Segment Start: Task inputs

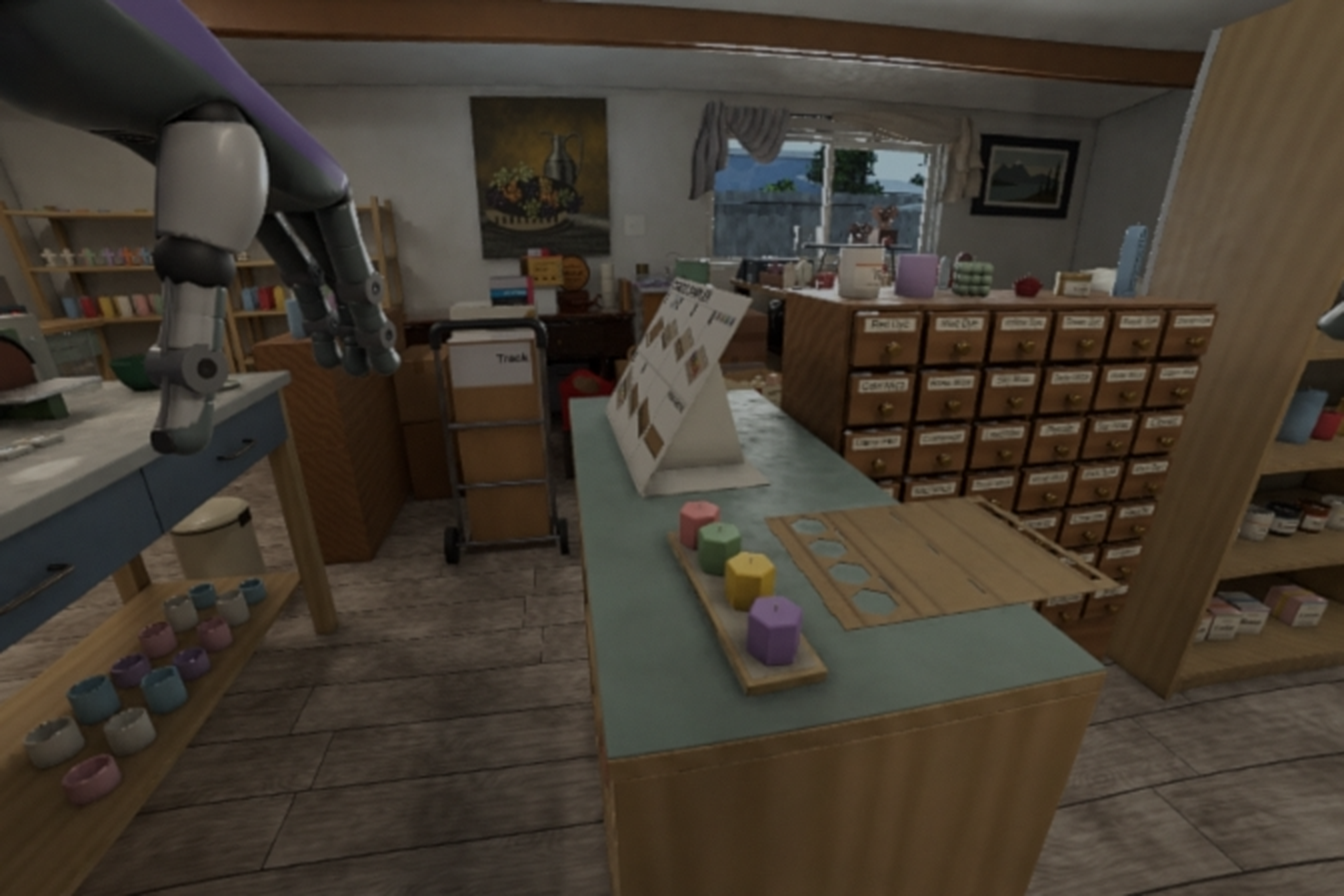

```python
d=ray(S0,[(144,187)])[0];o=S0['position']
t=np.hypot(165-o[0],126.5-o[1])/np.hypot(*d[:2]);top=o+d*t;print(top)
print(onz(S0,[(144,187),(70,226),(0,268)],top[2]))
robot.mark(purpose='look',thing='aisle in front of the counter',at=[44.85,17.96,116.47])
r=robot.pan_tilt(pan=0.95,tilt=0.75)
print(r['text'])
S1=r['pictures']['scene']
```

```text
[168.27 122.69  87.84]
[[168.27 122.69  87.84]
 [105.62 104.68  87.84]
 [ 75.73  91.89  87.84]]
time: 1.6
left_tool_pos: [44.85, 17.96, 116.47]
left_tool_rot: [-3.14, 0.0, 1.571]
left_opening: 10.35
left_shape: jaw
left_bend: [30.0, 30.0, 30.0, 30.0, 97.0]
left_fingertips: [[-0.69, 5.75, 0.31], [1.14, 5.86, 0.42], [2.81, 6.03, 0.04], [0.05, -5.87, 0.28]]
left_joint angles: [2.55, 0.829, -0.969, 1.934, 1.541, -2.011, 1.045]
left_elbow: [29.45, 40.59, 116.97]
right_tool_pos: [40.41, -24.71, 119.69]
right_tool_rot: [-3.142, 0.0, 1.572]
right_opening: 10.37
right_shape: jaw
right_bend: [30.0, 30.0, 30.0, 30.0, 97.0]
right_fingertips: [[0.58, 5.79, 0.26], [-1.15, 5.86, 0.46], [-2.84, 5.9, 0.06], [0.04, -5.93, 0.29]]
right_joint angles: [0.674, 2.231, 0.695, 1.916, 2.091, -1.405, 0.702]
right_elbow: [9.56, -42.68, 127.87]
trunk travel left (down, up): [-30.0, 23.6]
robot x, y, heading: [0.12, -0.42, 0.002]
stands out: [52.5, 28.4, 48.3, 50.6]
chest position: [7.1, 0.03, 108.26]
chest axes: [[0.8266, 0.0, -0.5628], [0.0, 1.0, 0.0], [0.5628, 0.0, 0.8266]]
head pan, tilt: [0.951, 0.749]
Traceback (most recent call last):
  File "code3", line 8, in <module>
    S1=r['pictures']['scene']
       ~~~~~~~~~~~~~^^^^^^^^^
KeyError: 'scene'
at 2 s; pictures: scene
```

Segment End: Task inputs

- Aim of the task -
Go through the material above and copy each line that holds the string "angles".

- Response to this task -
left_joint angles: [2.55, 0.829, -0.969, 1.934, 1.541, -2.011, 1.045]
right_joint angles: [0.674, 2.231, 0.695, 1.916, 2.091, -1.405, 0.702]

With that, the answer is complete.